The line between the two can be measured, she said, by the three Ds: demonization, delegitimization and double standard. “That’s how you can pinpoint when this is no longer legitimate criticism of Israel.”
As an example, Rakhamilova offered a chant from the Students for Justice in Palestine: “From the river to the sea, Palestine will be free” – this is delegitimization, she explained, as it is “indicating from the Jordan River to the Mediterranean Sea, so that entire land is Palestine and not Israel.
So, claiming [that] the Jewish people, unique among all national or ethnic groups, have no claim to sovereignty.”
Rakhamilova described the BDS movement as encompassing all three Ds, noting particularly its emphasis only on Israel, and ignoring any other body bringing harm to the Palestinians, as well as ignoring all of the contextual information. “And a lot of the imagery can be looked at to be demonizing towards Israel,” she said.
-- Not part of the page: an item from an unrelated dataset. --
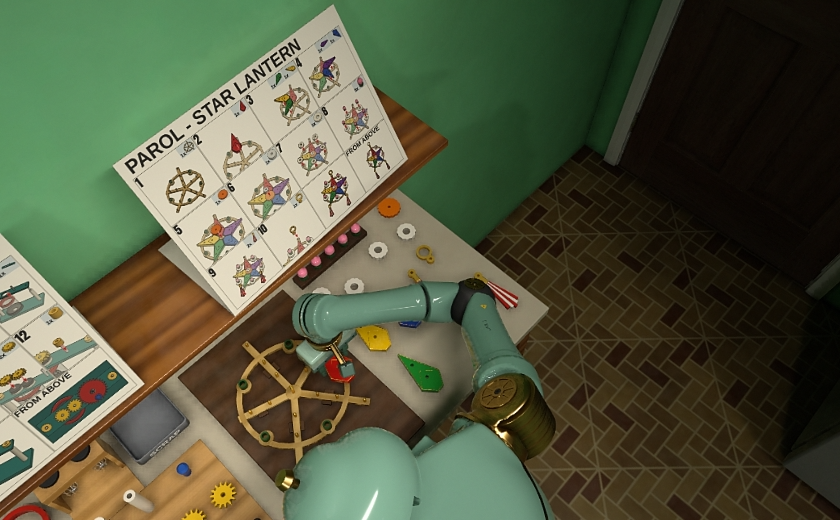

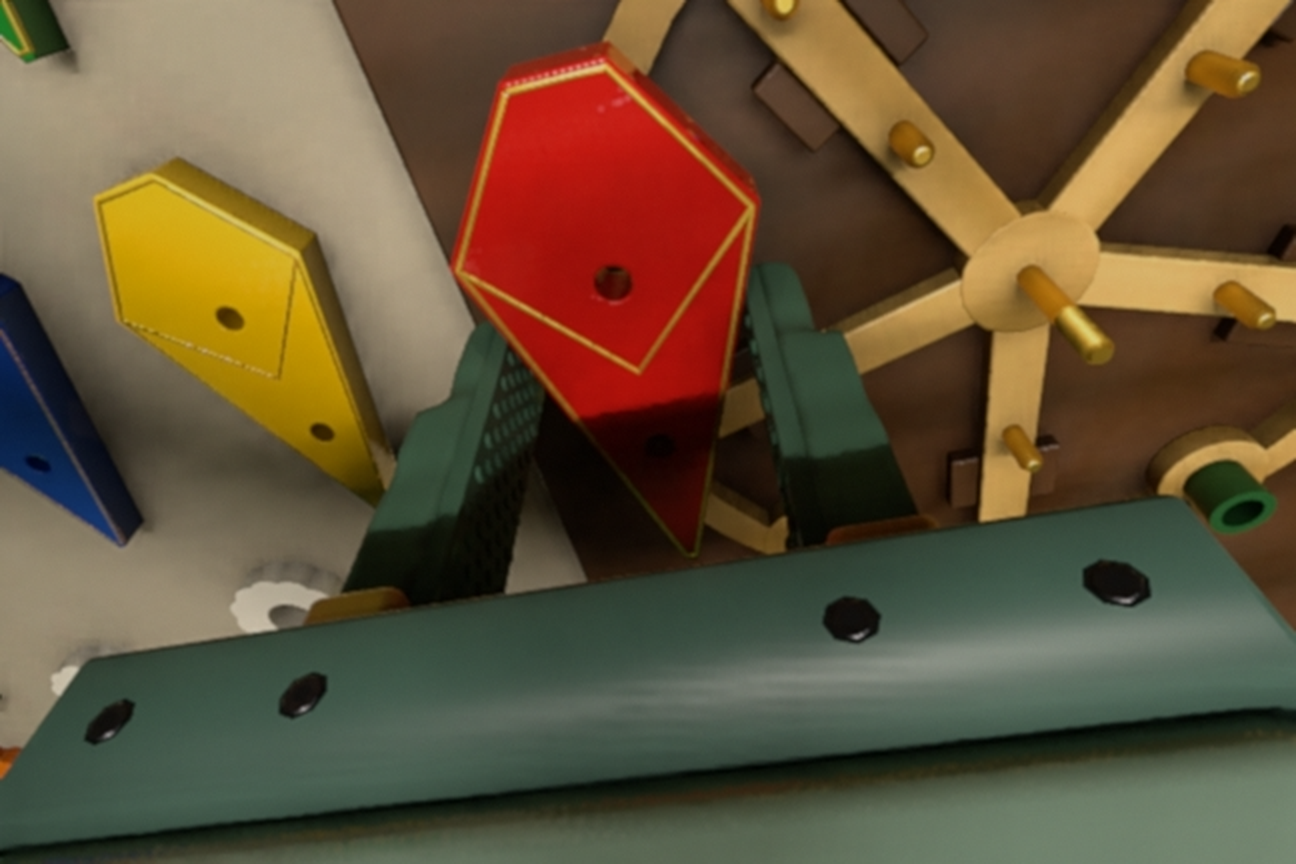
“What are the real issues? Occupation, excessive force, racism?” Steinberg asked. In addressing any of these issues, she said, “Each anti-Israel message has a corollary pro-Israel message.” Regarding excessive force, for example, “the Israeli government sent the IDF in with foot soldiers to Gaza to eradicate different terrorist cells when they could have sent the air force and turned Gaza into a parking lot because Israel values human life so much and they were trying to protect civilian casualties.”
Rakhamilova gave another example: the assertion that Israel is an apartheid state. “Apartheid is a system of racial subjugation to benefit one race over the other,” she said. “Does that happen in Israel? Do Arab Israelis have the same human rights as Jews in Israel? … Arab Israelis have equal rights in Israel.” She recommended including the message: “Until the Palestinians can accept the right for a Jewish state to exist, peace will be elusive. Peace can only come through mutual recognition and respect.”
In response to a question about how pro-Israel students should handle Jewish students who support BDS in the name of social justice and human rights, Rakhamilova said, “Just because you are Jewish doesn’t mean what you are saying is any less antisemitic,” and whether the criticisms are antisemitic or not can be gauged using the three Ds.
A member of the Jewish Defence League (JDL) asked how to respond to an event such as the one held by the Progressive Jewish Alliance, who hosted Israeli conscientious objector Yonatan Shapira on campus on Nov. 3. Some 125 people attended that event, including about eight protesters.
Rakhamilova began to respond, “When you come in and you look like you are demonstrating against someone’s right to speak….”
“We are demonstrating against their spreading antisemitism and anti-Israel propaganda on campus,” interrupted the JDL member, adding, “We are just giving a positive message.”
Steinberg suggested “not giving the event more publicity,” to which the JDL member countered, “We need to address it.”
Steinberg responded, “When we spoke about going rogue against the Jewish community….” The JDL member interrupted again, saying, “Ignoring it will not make it go away.”
Steinberg said, “By virtue of being a minority, one represents the whole and that’s unfortunate, and it sucks, and that’s racist, and it’s awful, but that’s the way this works. We have no choice but to work together … to figure out the best way to handle anti-Israel activity on campus.”
When asked for alternatives to demonstration, Steinberg suggested writing an op-ed after the fact, “so you can control the messaging,” working with the administration, or sending students to take notes of what has been said to use in the future.
Rakhamilova noted that Hillel or the IOC could take action. “They never do,” contended the JDL member.
The event wrapped up soon afterward. Karmel described it as having been “really productive” and “helpful in improving” the ability of students to effectively communicate pro-Israel sentiments.
Zach Sagorin is a Vancouver freelance writer.